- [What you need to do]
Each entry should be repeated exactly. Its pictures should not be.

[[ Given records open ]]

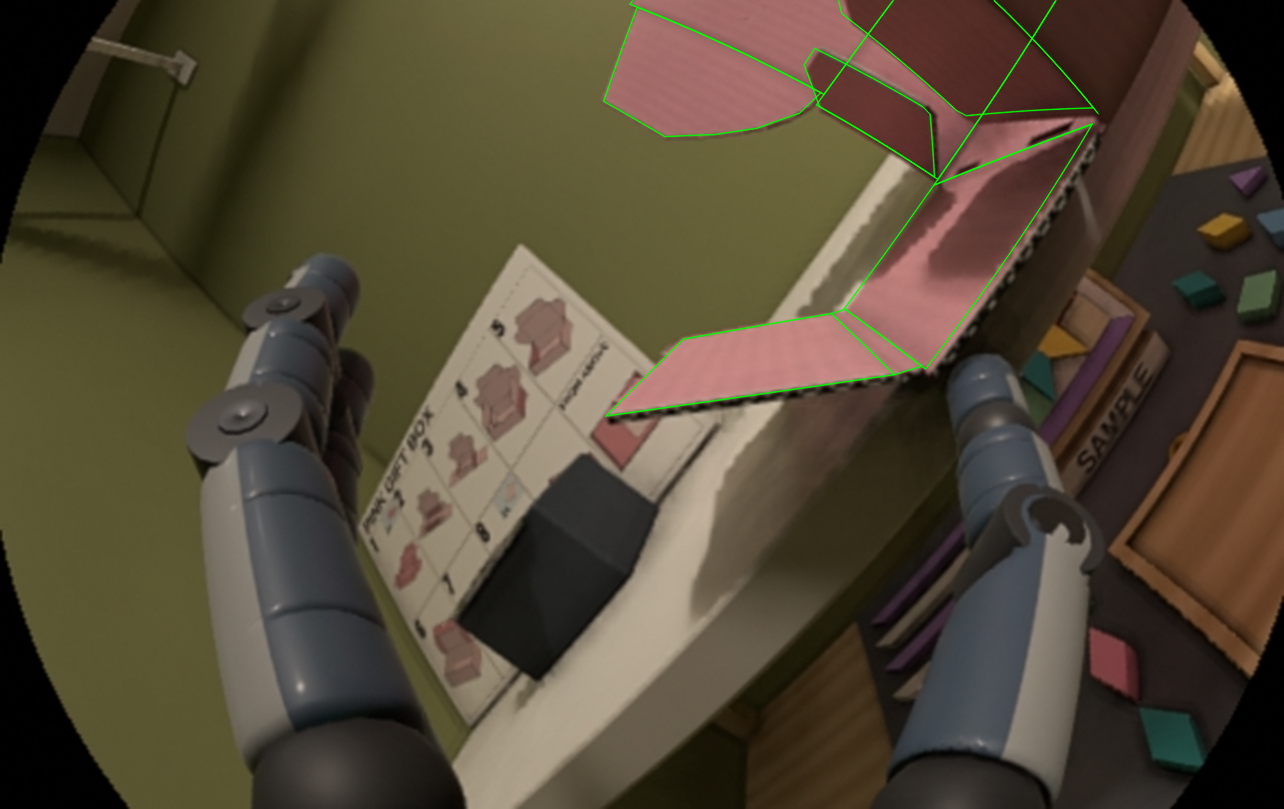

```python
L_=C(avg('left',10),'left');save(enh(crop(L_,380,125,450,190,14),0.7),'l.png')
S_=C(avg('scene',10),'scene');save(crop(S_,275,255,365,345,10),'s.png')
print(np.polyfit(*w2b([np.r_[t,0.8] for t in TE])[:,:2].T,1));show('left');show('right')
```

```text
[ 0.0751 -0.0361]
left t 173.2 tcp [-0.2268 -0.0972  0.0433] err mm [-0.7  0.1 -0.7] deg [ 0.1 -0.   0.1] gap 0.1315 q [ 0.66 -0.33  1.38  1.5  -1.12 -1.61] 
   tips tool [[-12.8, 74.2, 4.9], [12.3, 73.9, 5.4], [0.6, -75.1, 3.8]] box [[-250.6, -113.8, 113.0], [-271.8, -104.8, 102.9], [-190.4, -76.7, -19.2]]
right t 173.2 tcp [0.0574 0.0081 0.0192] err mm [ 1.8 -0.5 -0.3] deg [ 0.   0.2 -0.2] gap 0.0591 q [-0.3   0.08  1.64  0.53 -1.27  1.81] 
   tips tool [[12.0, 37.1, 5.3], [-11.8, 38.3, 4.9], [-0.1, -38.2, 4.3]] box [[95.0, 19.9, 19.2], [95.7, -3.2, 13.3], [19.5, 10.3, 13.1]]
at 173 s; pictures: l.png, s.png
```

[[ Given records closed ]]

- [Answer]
```python
L_=C(avg('left',10),'left');save(enh(crop(L_,380,125,450,190,14),0.7),'l.png')
S_=C(avg('scene',10),'scene');save(crop(S_,275,255,365,345,10),'s.png')
print(np.polyfit(*w2b([np.r_[t,0.8] for t in TE])[:,:2].T,1));show('left');show('right')
```

```text
[ 0.0751 -0.0361]
left t 173.2 tcp [-0.2268 -0.0972  0.0433] err mm [-0.7  0.1 -0.7] deg [ 0.1 -0.   0.1] gap 0.1315 q [ 0.66 -0.33  1.38  1.5  -1.12 -1.61] 
   tips tool [[-12.8, 74.2, 4.9], [12.3, 73.9, 5.4], [0.6, -75.1, 3.8]] box [[-250.6, -113.8, 113.0], [-271.8, -104.8, 102.9], [-190.4, -76.7, -19.2]]
right t 173.2 tcp [0.0574 0.0081 0.0192] err mm [ 1.8 -0.5 -0.3] deg [ 0.   0.2 -0.2] gap 0.0591 q [-0.3   0.08  1.64  0.53 -1.27  1.81] 
   tips tool [[12.0, 37.1, 5.3], [-11.8, 38.3, 4.9], [-0.1, -38.2, 4.3]] box [[95.0, 19.9, 19.2], [95.7, -3.2, 13.3], [19.5, 10.3, 13.1]]
at 173 s; pictures: l.png, s.png
```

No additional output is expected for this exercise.